HDP İstanbul Milletvekili Sırrı Süreyya Önder’in, çözüm süreciyle ilgili bugünkü açıklamalarını da değerlendiren Tekin, Dolmabahçe görüşmelerini bir kez daha sorarak bunun açıklanması gerektiğini söyledi. Tekin, sözlerini şöyle tamamladı: "Bu süreç başladığında, CHP Genel Başkanı Sayın Kılıçdaroğlu’nun parti meclisi toplantısında bir konuşması oldu. Kardeş kanının durması için yapılması gereken 4 madde var. Bu 4 ana unsurda tabi kalırsanız, CHP olarak bu sürece biz de destek veririz. Bunlardan en önemlisi de şuydu. Halka hesap veremeyeceğiniz hiçbir olaya girmeyin. Şimdi ben her iki tarafa da şunu soruyorum. İlk başta Başbakan’a soruyorum. Dolmabahçe sarayında toplantının temel amacı neydi. Ne konuşuldu. Hangi mutabakat sağlandı. Sağlanan mutabakatı kim uymadı. Bu sürecin içindeki maddeler nedir. Tabiki bunların gizli kalması mümkün değildir. Ama ben inanıyorum ki, tarafların biri bunu açıklayacaktır. Açıklanmazsa, Cumhuriyet Halk Partisi Dolmabahçe’deki sürecin konuşmaların ne boyutta olduğunu sadece biz değil, birçok insanda öğrenecektir. 76 milyon insandan gizleyeceğin şeyin bedeli çok ağırdır.
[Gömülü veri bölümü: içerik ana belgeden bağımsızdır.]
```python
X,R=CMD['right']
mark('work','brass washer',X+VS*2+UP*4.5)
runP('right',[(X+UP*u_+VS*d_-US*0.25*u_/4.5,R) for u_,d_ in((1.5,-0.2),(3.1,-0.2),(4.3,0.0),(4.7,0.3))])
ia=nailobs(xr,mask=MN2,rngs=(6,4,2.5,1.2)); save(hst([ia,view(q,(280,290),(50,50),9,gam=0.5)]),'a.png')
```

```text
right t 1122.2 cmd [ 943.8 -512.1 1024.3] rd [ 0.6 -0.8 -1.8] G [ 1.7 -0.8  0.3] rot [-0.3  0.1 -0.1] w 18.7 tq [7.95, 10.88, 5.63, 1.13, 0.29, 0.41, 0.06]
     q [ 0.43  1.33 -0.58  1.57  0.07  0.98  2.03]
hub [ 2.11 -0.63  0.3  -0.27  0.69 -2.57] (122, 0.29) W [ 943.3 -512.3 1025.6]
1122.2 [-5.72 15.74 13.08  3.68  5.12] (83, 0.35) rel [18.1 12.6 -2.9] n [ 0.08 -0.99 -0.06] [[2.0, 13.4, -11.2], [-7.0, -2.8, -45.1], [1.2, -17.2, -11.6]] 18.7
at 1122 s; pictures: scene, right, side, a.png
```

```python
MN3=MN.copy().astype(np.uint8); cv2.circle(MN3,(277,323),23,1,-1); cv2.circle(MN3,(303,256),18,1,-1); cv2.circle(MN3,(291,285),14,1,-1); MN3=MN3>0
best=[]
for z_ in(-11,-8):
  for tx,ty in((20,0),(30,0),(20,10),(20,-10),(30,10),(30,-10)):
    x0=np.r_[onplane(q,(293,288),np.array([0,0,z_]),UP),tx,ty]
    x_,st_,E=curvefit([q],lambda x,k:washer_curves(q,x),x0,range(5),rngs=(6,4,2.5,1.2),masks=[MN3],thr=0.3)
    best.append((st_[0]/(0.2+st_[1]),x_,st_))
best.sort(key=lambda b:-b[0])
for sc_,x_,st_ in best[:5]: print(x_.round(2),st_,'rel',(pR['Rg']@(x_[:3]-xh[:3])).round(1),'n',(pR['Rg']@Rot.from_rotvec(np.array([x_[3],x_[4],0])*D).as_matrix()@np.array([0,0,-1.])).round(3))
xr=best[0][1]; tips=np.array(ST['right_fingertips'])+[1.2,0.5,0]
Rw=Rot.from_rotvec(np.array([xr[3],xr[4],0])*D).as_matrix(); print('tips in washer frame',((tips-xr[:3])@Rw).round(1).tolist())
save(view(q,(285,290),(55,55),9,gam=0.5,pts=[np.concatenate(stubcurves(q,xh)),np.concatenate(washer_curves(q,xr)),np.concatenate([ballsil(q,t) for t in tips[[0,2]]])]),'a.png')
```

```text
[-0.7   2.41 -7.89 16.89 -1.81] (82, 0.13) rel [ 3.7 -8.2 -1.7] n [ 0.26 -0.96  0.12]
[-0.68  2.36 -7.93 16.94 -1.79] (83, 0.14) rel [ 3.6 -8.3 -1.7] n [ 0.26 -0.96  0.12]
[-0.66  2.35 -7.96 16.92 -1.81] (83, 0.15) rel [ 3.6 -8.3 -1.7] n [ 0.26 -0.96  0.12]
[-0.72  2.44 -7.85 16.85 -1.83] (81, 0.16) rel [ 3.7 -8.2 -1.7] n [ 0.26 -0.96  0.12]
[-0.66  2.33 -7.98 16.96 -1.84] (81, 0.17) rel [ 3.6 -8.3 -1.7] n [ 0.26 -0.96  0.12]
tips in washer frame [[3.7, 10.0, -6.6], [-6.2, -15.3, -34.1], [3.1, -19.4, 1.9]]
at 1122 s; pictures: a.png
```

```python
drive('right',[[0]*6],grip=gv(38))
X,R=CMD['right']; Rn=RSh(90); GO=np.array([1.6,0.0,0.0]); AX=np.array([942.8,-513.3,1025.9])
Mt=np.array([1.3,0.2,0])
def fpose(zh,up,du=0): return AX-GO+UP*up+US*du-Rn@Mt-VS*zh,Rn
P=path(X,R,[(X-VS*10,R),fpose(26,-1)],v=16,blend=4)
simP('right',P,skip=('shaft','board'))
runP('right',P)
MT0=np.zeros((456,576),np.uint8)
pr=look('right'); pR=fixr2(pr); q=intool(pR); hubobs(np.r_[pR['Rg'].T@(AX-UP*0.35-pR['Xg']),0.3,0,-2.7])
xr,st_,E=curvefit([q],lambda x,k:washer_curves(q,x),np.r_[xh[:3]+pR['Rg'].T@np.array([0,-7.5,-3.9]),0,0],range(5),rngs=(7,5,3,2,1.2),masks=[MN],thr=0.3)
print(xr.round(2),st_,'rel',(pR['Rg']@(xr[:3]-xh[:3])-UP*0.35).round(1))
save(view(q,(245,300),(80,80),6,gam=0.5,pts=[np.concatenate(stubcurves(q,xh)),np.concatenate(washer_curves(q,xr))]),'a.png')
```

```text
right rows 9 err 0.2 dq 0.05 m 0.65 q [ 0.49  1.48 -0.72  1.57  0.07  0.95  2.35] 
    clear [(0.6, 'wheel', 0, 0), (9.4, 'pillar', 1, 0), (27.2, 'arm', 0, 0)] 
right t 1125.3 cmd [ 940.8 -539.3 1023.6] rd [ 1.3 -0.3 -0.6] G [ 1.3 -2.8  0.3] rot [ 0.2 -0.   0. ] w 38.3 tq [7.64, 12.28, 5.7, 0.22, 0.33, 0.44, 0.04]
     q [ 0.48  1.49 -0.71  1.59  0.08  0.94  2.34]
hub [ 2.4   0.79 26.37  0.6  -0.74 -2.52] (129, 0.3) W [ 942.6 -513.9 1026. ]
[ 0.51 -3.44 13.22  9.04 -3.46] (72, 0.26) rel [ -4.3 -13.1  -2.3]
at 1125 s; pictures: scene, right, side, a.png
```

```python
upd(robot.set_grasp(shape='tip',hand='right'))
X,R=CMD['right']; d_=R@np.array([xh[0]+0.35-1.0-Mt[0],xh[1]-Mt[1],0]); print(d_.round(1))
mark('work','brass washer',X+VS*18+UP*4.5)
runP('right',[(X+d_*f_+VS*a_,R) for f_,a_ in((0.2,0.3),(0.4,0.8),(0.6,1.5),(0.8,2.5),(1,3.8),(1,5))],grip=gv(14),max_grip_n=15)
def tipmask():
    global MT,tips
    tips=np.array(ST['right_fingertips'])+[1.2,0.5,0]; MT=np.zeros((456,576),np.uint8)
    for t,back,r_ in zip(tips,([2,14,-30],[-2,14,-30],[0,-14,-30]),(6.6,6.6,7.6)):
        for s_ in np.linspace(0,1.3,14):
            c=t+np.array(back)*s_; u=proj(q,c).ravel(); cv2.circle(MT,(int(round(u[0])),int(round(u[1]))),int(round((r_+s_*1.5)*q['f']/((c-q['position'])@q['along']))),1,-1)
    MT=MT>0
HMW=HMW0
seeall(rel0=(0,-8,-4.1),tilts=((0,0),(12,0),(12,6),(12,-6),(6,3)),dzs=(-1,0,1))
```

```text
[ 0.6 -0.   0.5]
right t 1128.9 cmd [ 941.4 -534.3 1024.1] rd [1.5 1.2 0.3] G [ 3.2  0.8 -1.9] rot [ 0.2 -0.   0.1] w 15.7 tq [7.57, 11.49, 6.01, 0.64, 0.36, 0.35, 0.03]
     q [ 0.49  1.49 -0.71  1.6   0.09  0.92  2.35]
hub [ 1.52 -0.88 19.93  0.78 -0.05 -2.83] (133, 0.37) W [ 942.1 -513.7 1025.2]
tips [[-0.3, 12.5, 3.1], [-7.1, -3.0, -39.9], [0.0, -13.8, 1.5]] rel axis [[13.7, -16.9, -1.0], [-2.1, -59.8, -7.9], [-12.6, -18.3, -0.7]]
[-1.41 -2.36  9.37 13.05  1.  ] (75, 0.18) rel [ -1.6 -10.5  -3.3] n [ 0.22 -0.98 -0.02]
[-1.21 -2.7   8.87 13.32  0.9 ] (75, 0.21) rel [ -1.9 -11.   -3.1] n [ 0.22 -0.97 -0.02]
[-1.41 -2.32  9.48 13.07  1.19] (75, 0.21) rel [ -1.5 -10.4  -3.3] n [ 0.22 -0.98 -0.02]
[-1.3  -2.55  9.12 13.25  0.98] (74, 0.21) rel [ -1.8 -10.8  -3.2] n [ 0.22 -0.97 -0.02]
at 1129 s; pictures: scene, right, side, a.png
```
Bu bedeli kim ödeyecek, sadece AKP ödemeyecek. Türkiye ve Türkiye’de insanlar ödeyecek. Ne yazık ki baştan itibaren bırakın sadece ana muhalefeti, muhalefeti ben şuna çok eminim, parlamento da 330 milletvekili olan AKP’nin bakanları dahil bile bilmiyor böyle bir şey olur mu maalesef."